A Letter from Nantwich

February 2007

Time for action

IT HAS been the subject of controversy ever since it was installed in 2000 as a symbol of the new Millennium in Nantwich. It clearly was not what the town was expecting.

   Just what do you produce that marks an new era in Man's calendar? Well, something with which you can easily tell the time would be useful. But with its three dials - one each for the hours, minutes and seconds - and the hours, etc, etched on to the outside of the clear casing, the town's new timepiece has a been a talking point if nothing else. Many are the visitors to be seen scratching their heads as they try to make out what the time is.

   But now the clock has been making the news again. Some don't like it and think it should be taken away, and others are not happy that as well as trying to sort out what time the clock is displaying, you currently have to peer through a screen of condensation on the casing (right). There is a thin "mist" on the sides and "blobs" of condensation on the underside of the top.

   It no doubt didn't help that the sealing around the edges of the glass(?) sides seemed to have failed - or was it vandalised? - to the extent that people started pushing coins into the casing along the lines of a wishing well or any other small area of water - such as a fountain or stream - that can be found in public places.

   This was sorted out and the sealant was renewed. But not before moisture had collected inside the casing. Now when we have a warm, sunny day in the winter months condensation forms.
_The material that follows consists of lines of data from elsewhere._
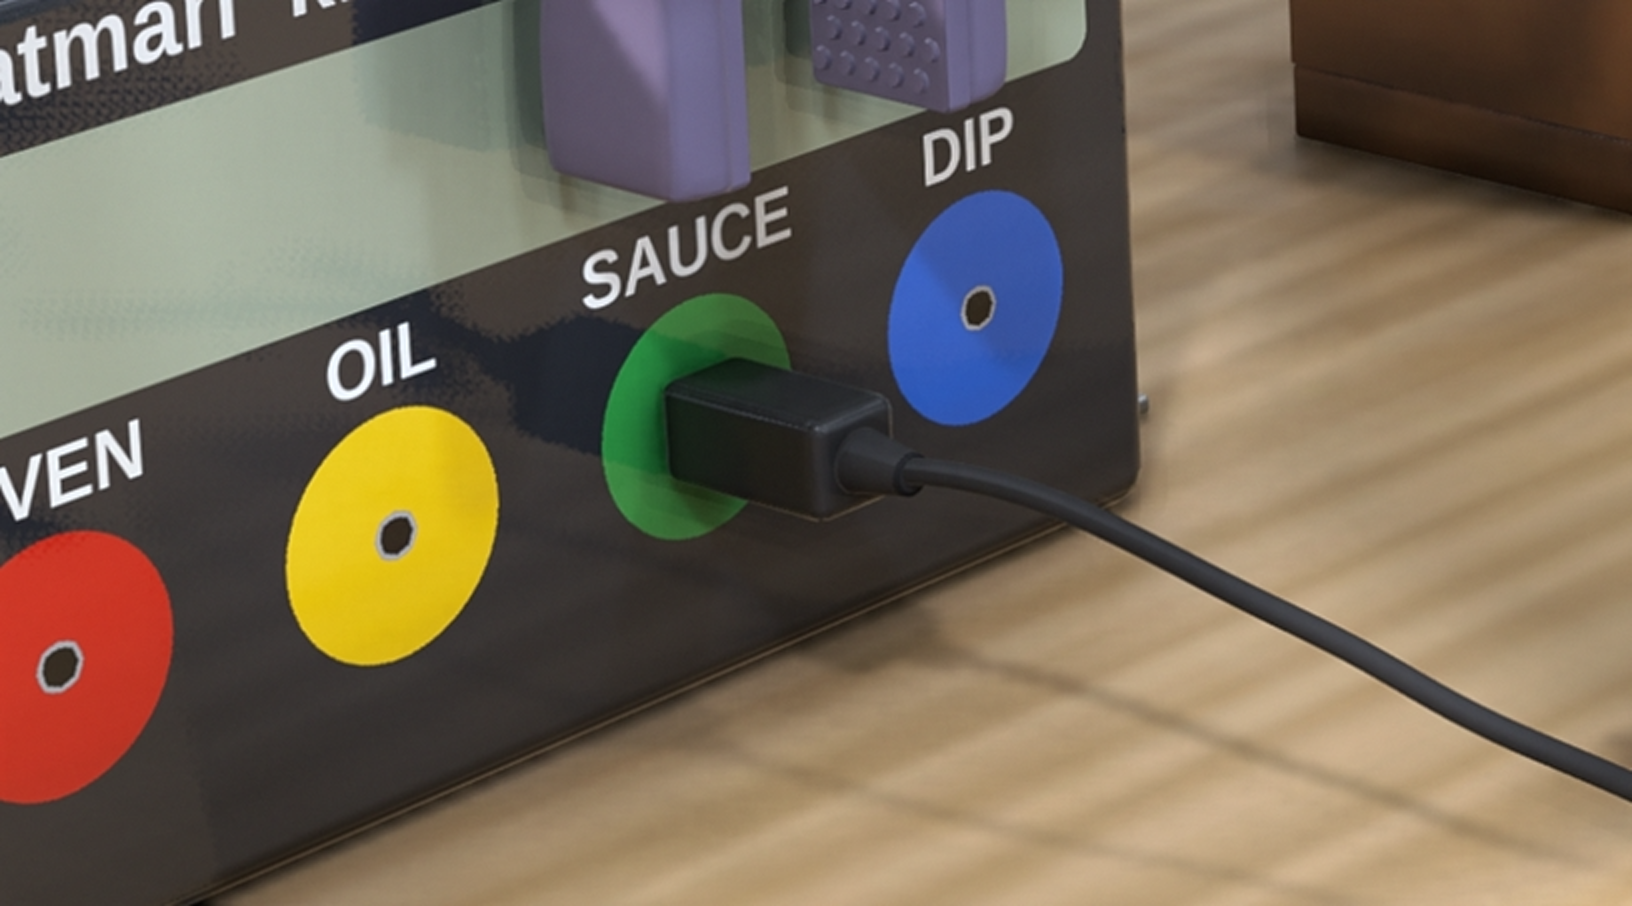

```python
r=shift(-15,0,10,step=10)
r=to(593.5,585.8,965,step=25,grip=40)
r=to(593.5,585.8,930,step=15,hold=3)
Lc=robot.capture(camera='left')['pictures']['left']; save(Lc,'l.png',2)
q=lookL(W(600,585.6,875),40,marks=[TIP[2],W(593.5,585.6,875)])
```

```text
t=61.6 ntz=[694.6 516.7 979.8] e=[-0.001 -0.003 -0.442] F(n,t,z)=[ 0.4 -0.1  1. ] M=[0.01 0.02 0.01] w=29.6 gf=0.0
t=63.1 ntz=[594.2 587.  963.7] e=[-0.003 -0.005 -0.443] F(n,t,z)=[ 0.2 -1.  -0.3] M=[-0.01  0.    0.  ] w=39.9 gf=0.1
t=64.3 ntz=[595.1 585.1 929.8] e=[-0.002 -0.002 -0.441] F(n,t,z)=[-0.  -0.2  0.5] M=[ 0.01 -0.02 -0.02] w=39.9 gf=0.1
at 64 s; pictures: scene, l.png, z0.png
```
One councillor claimed this was a design fault, but it is probably more likely to be the failed sealant letting in damp.

   Whether this can be dealt with now, or we will have to wait for the warmer weather and a good polish to solve the problem, I don't know.

   But the Town Council has come to an arrangement with the designer of the 18,000 timepiece for a twice-a-year visit to adjust the time between Summer Time and GMT and a maintenance visit. The clock doesn't need winding. As it ticks away, a weight descends on the end of a plastic chain on to a device at the foot of the casing, closing a circuit. This causes the mechanism to be wound electronically.

   The original cost was met through Lottery funding.

   If you would like to see the clock next time you are in town, head for The Cocoa Yard between Hospital Street and Pillory Street. (The Museum stands at the Pillory Street end).

lI have always known this area as the Cocoa House Yard, which is more correct because it is the site of a temperance building - The Cocoa House ! - offering the hot beverage as an alternative to alcoholic drinks. 

Picture above: the Millennium clock on a sunny day just after it was installed - a picture I took for the Nantwich Museum website.              

 

lSPRING/SUMMER NOTE: With the arrival of the warmer weather the case has cleared and the clock can be seen clearly.